The C21orf140 protein is predicted to contain a globular domain from residues 2 to 167. Residues 168 to 182 and 243 to 251 are predicted to be disordered regions.

=== Protein interactions ===
The C21orf140 protein has no known interactions with other human proteins other than co-mentions in an article listed in PubMed.

== Evolutionary history ==

=== Paralogs ===
An NCBI protein BLAST search against the human genome shows no paralogs of C21orf140 in humans.

=== Orthologs ===
An NCBI protein BLAST search shows orthologs of C21orf140 in mammals, birds, reptiles, amphibians, bony and cartilaginous fish, bivalves, insects, and sponges.
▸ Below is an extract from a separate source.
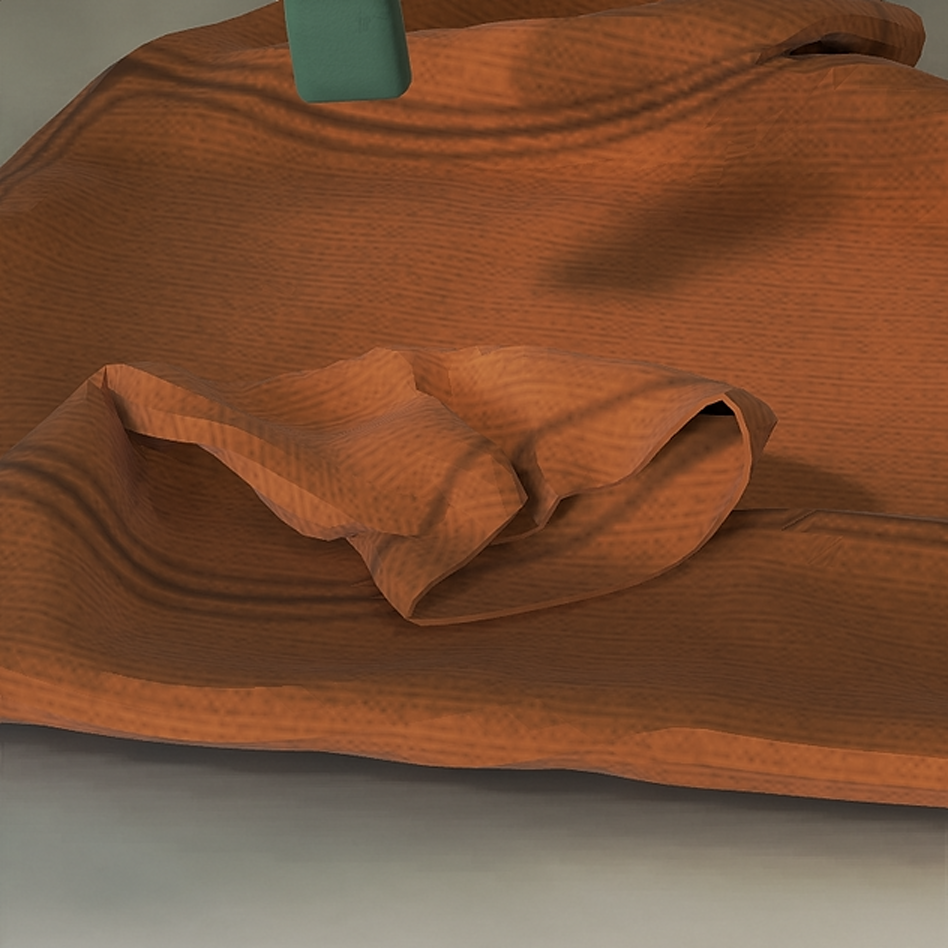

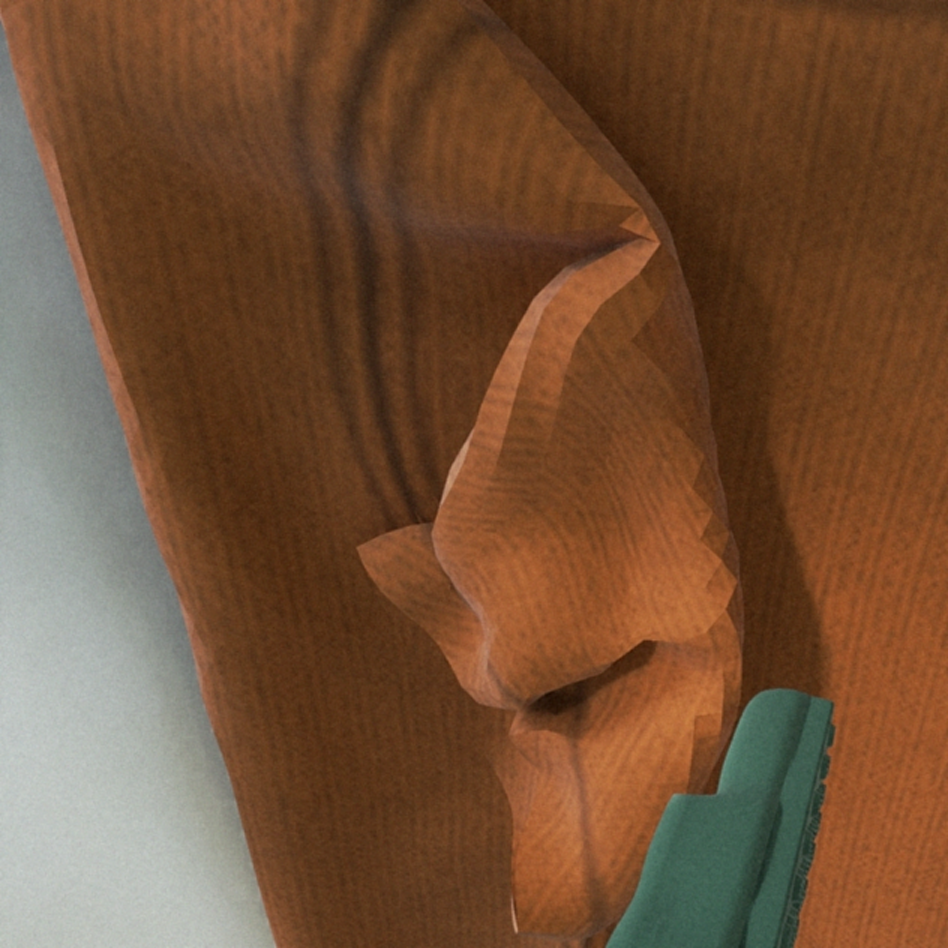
A list of selected orthologs is shown below. C21orf140 has been moderately conserved across its evolutionary history. C21orf140 likely appeared around 758 million years ago in an ancient invertebrate ancestor, as evidenced by the most distant orthologs found in sponges of the phylum Porifera.

Selected Orthologs of Human C21orf140 Protein
| Scientific name | Common name | Taxonomic group | Median date of human divergence (MYA) | NCBI Accession number | Protein size (aa) | Sequence identity to human (%) | Sequence similarity to human (%) |
| Homo sapiens | Human | Primates | 0 | NP_001269466 | 251 | 100 | 100 |
| Mus musculus | House mouse | Rodentia | 87 | NP_083528 | 251 | 70.5 | 85.3 |
| Equus caballus | Domestic horse | Perissodactyla | 94 | XP_014591979 | 243 | 78.1 | 86.1 |
| Phocoena sinus | Vaquita | Cetacea | 94 | XP_032487142 | 256 | 77 | 87.5 |
| Indicator indicator | Greater honeyguide | Aves | 319 | XP_054247325 | 253 | 47.4 | 68.4 |
| Gallus gallus | Red junglefowl | Aves | 319 | XP_004934593 | 316 | 40.2 | 57.6 |
| Crocodylus porosus | Saltwater crocodile | Reptilia | 319 | XP_019384587 | 252 | 57.5 | 73.8 |
| Gekko japonicus | Schlegel's Japanese gecko | Reptilia | 319 | XP_015278925 | 252 | 56.6 | 73.4 |
| Ascaphus truei | Coastal tailed frog | Amphibia | 352 | XP_075449410 | 250 | 49.4 | 67.7 |
| Microcaecilia unicolor | N/A | Amphibia | 352 | XP_030058389 | 255 | 47.7 | 67.3 |
| Huso huso | Beluga sturgeon | Actinopterygii | 429 | KAK6473583 | 253 | 39.8 | 54.2 |
| Tachysurus fulvidraco | Yellow catfish | Actinopterygii | 429 | XP_026991742 | 252 | 27.6 | 43.5 |
| Heterodontus francisci | Horn shark | Chondrichthyes | 462 | XP_067903089 | 257 | 43.1 | 59.9 |
| Hemitrygon akajei | Red stingray | Chondrichthyes | 462 | XP_072915967 | 273 | 36.6 | 53.3 |
| Vanessa atalanta | Red admiral | Insecta | 686 | XP_047544623 | 487 | 13.9 | 23.9 |
| Aphis gossypii | Cotton aphid | Insecta | 686 | XP_027839080 | 460 | 13.6 | 22.9 |
| Mytilus galloprovincialis | Mediterranean mussel | Bivalvia | 686 | VDI40316 | 549 | 14.2 | 22.6 |
| Eriocheir sinensis | Chinese mitten crab | Crustacea | 686 | XP_050722331 | 530 | 11.5 | 20.4 |
| Dysidea avara | N/A | Porifera | 758 | XP_065883736 | 252 | 20.1 | 34 |
| Amphimedon queenslandica | N/A | Porifera | 758 | XP_011406833 | 457 | 16.2 | 26.5 |

== Clinical significance ==
C21orf140 has been mentioned in the scientific literature in contexts with implications for human health. A 2024 proteomics study found that C21orf140 is downregulated in individuals with obsessive-compulsive disorder. A 2024 GWAS study mapped C21orf140 and its SNPs as one of twenty genes in a shared genetic risk cluster linked with conditions including schizophrenia, substance abuse disorders, bipolar disorder, and depression. A 2022 oncogenomic study associated tumoral C21orf140 mutations with a lack of lasting benefit from hyperthermic intraperitoneal chemotherapy for gastric cancer.